In fact, the pope’s position is not at all convincing. And even less convincing is his statement that he had nothing to do with the Rupnik affair, that he knew nothing about it and was taken by surprise: “For me it was a surprise, really. This, a person, an artist of this level, for me it was a big surprise and a sorrow”. But, then there are the other surprises: the surprise that since 2018 the Society of Jesus had undertaken preliminary investigations; the surprise that in May 2019 its own religious order had found the allegations credible and had therefore sent them to the CDF; the surprise that, a month later, Rupnik had been subjected to precautionary rules; the surprise that in January 2020 the CDF had established the crime of the absolution of the accomplice; the surprise that in May of the same year, with protocol letter no. 685/2019 (see here), signed by Cardinal Ladaria and Archbishop Di Noia, Rupnik's excommunication was notified; the surprise that an "unknown hand" lifted that excommunication in record time.
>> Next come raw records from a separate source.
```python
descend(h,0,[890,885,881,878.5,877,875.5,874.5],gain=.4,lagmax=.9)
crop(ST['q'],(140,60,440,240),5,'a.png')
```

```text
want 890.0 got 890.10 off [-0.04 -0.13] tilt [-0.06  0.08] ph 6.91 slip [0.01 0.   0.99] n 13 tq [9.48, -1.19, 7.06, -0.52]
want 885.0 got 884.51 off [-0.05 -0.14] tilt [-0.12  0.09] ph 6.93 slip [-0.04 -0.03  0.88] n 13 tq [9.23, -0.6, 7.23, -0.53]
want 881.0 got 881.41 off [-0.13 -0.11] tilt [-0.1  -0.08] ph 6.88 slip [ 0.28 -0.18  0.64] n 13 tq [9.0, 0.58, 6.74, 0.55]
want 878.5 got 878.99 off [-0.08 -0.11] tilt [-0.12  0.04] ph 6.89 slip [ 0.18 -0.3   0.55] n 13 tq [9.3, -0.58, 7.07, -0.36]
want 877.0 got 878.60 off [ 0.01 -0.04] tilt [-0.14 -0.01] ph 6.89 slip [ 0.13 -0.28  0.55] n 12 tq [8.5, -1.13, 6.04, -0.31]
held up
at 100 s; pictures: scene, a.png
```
But, the pope knew nothing about it. Good. So why doesn't he open an enquiry to find out who actually lifted the excommunication? Perhaps Ladaria in Dr Jekyll and Mr Hyde version? Quite rightly, Il Sismografo draws the conclusions: "If the Congregation for the Doctrine of the Faith, within a few days, decrees in writing that Rupnik's excommunication has been lifted, it means that it was erased by the same hand that had previously written it. And this cannot be done in the Church, ever, unless the Pope decides or imposes it”.

The Pope knew nothing about it; but when he heard about the abuse thirty years ago, he chose to be an ‘advocate of civil liberties'. “I have nothing to do with this”, the Pope also stated. His long silence was particularly disconcerting; but it was a better option than statements of this tenor.